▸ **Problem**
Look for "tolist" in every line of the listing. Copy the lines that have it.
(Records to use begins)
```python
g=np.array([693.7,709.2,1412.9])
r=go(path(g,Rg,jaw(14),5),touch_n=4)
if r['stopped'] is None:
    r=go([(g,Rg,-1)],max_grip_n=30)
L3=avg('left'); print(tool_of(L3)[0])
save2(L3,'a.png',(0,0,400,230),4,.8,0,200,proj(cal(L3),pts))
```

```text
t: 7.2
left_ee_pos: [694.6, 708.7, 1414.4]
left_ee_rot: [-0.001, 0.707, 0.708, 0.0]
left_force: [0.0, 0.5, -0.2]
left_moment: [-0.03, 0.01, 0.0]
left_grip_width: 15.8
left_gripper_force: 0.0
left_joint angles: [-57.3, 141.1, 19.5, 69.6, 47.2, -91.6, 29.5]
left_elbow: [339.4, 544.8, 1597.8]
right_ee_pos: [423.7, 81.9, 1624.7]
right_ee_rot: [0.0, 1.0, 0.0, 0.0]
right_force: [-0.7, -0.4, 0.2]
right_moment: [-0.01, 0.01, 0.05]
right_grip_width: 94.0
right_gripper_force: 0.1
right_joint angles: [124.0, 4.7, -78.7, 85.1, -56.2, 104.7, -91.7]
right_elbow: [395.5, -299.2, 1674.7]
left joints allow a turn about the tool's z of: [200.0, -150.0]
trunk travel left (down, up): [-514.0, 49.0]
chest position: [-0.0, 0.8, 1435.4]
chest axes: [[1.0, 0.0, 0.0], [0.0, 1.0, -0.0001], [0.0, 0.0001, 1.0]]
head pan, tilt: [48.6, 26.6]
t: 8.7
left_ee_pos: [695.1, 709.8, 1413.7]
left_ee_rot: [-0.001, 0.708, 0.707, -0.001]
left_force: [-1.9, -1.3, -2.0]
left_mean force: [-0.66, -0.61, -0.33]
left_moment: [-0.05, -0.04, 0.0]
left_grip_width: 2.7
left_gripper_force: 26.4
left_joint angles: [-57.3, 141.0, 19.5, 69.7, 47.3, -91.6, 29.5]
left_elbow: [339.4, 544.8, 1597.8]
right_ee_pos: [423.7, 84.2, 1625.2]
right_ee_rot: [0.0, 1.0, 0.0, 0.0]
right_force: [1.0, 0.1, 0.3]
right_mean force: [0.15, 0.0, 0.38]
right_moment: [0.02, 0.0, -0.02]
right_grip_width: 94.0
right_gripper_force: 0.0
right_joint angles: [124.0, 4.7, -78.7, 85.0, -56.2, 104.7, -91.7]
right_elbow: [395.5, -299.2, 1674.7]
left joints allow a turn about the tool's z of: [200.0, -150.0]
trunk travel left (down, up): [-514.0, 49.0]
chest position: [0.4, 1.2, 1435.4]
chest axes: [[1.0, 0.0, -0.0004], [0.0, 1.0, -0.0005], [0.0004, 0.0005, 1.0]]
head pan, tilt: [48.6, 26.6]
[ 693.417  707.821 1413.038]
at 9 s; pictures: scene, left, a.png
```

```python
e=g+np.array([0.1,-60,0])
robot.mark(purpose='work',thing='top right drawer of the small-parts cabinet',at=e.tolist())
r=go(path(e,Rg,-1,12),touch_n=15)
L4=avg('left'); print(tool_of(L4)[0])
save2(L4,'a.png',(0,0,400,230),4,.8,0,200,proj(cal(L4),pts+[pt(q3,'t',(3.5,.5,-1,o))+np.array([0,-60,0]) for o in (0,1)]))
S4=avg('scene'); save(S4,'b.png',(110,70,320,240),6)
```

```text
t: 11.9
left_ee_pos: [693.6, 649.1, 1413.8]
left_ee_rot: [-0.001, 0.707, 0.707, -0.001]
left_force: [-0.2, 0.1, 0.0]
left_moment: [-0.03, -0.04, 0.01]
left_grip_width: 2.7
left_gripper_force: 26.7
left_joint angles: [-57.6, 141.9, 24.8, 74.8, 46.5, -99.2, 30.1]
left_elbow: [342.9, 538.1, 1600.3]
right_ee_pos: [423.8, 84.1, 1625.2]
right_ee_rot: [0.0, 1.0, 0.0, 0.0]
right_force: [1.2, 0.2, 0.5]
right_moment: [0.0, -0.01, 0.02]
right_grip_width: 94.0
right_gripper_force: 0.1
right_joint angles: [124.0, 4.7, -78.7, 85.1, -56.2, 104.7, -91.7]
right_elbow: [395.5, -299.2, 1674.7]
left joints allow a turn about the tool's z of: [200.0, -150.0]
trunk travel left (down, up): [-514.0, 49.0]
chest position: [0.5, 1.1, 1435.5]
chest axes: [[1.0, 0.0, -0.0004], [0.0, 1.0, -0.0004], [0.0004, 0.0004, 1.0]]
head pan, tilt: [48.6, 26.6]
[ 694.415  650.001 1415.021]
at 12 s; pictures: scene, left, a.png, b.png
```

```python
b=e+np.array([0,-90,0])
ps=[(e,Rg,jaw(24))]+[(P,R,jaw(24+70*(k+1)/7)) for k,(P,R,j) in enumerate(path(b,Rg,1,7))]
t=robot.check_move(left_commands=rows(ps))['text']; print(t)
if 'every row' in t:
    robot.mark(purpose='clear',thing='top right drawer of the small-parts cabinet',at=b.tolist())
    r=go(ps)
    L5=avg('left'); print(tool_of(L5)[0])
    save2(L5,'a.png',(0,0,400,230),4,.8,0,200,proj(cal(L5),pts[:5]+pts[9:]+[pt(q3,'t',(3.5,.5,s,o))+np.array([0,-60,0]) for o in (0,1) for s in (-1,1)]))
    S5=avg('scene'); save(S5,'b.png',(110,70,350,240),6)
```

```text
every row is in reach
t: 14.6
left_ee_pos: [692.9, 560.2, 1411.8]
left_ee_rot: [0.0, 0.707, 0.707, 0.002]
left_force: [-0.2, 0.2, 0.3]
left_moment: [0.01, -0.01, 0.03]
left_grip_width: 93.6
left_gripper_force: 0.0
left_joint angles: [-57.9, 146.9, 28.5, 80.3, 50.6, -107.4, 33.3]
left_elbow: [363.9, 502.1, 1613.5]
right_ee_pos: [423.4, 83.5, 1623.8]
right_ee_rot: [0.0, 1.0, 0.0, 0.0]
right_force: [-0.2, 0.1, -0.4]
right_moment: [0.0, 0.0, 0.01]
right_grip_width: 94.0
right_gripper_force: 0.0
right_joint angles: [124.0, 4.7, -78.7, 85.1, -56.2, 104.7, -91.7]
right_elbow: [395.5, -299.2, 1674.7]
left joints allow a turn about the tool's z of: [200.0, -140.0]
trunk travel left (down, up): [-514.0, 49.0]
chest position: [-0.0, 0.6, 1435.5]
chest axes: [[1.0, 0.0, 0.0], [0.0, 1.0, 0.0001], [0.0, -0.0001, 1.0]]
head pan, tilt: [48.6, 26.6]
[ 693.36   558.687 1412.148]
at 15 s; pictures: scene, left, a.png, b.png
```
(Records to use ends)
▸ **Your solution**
robot.mark(purpose='work',thing='top right drawer of the small-parts cabinet',at=e.tolist())
    robot.mark(purpose='clear',thing='top right drawer of the small-parts cabinet',at=b.tolist())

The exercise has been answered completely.